Al mismo tiempo, los voceros ideológicos de nuestras instituciones y de nuestra cínica cultura del consumo cantan sin pausa la sacralización de nuestros egos y la dulce dicha de nuestras existencias, acolchonadas supuestamente en la más civilizada y fantástica libertad de las posibles. A poco de razonarlo, caemos en la cuenta de que la fórmula falla, constatamos pues que los números no engañan. ¿Una sociedad feliz, libre, se atiborra de antidepresivos para construir su día a día? ¿Un hombre libre, autónomo, dueño y caracterizado por un carácter adulto, puede ser a la par esclavo de la publicidad, asiduo y ávido practicante de las compras, de la moda, del ocio por el ocio? ¿Puede ser un átomo hedonista el arquetipo de una comunidad? El egoísmo desbocado y alérgico al compromiso, ¿puede ser una receta a la que honestamente podamos adjuntar la palabra libertad?
Alguno dirá: es una libertad sin fin, sin orientación, una libertad pura... Permítaseme interrogar: ¿Una libertad es tal, contemplada bajo estas condiciones?
Más bien parece desvelarse en ello el cuadro de un infantilismo ridículo, del aburguesamiento más improductivo y de las mejores cualidades para un gregarismo ciego e irreflexivo.
Es difícil asaltar esta realidad tan ruidosa, tan alienante, tan absolutamente alejada de lo humano y de lo comunitario. Es difícil dar un paso a contracorriente, porque parece que todo esta copado y colapsado por esta atmosfera de luces y velocidad, efectos pomposos, poderosos ciertamente, pero efectos sin duda del vacío.
Pero a cada uno y a cada una nos corresponde, sin embargo, la tarea de reformular nuestra existencia en términos nuevos, y desempolvar así este teatro sin alma que dura demasiado y que, además, compromete el porvenir de nuestros hijos. Gran responsabilidad debemos sentir, a menos que el despotismo maquillado de sensatez haya hecho mella en nosotros.
Y es que hablamos de otra vida, de nuestra vida, que es posible, y que, de no empeñar nuestra voluntad en ella, será como un puro tránsito letárgico, condenándonos a los fármacos o al nihilismo más patético e indigno. Ahora bien, toda esta estructura de valores y principios, de no-valores quizás, tiene fracturas en tanto existamos incrédulos.
Incrédulos porque en la entronización de lo provisional y del individualismo, adivinamos la ausencia de eternidad, la carencia de algo tan vital para una cultura y un pueblo como es la continuidad, la falta de voluntad por ofrecer una herencia, y la carencia de amor por defender a la misma como un tesoro y un organismo del que somos parte y en cuyo corazón nos hallamos representados.
Aquí lo que está caducado es esta suerte de modelo narcisista que respiramos a diario, de dejación de lo público, enemigo de las diferencias reales, homogeneizador de las personas en lo fisiológico, atrofiador de las sensibilidades y parásito de las almas.
Apostamos por otra existencia, donde aquello que nos vincula no es el consumo, el puro placer ocioso, sino la experiencia colectiva y la voluntad de ser, el esfuerzo por la excelencia, una vida dotada y anclada en valores que rebasan lo económico.
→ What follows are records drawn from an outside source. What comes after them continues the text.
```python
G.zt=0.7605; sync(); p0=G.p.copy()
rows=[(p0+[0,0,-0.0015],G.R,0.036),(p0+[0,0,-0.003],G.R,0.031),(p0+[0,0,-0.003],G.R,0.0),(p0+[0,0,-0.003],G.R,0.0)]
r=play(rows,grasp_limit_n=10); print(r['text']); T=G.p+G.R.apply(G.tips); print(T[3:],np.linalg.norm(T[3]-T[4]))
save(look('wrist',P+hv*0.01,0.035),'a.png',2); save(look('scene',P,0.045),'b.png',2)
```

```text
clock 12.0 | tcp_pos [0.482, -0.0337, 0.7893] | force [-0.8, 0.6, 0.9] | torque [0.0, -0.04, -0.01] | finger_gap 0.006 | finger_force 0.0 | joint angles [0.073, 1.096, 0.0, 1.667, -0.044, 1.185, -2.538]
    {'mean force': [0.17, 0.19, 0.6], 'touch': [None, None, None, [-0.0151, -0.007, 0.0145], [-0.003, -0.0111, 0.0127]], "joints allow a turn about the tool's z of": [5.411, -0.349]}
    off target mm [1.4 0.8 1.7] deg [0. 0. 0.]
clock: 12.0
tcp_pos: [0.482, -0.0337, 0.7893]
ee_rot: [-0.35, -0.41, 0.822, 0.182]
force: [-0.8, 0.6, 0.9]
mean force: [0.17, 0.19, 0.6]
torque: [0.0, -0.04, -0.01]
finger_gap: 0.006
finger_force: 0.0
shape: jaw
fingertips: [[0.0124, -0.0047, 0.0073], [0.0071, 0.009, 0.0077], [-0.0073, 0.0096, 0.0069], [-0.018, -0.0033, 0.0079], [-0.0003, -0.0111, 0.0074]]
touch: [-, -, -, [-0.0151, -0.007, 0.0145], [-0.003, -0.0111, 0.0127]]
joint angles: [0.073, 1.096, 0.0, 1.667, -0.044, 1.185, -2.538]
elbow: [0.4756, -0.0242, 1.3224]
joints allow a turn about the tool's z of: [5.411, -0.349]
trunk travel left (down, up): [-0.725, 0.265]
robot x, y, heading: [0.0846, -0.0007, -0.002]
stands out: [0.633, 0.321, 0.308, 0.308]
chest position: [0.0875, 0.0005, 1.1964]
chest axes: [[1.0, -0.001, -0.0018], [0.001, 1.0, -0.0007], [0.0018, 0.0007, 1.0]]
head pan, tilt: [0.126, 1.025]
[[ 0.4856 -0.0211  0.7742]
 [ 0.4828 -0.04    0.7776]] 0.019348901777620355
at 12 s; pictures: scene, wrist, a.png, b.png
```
No queremos placebo, no compramos ocio, estamos de parte de la vida real, apasionados por lo que tiene un significado que rebasa lo cosificable, y dispuestos a guardar las murallas de la civilización, intangibles moles de piedra que sólo levanta el amor, el trabajo, el sacrificio y también la fe.
Por una vida de fuerza, alegre, de construcción, una vida que nos afirme como hombres y como pueblo, que no condene a nuestras generaciones, y que no nos condene con ellas a nosotros, a la vergüenza de haber cedido ante un mundo al revés.
¡qué limpia estaría la ciudad!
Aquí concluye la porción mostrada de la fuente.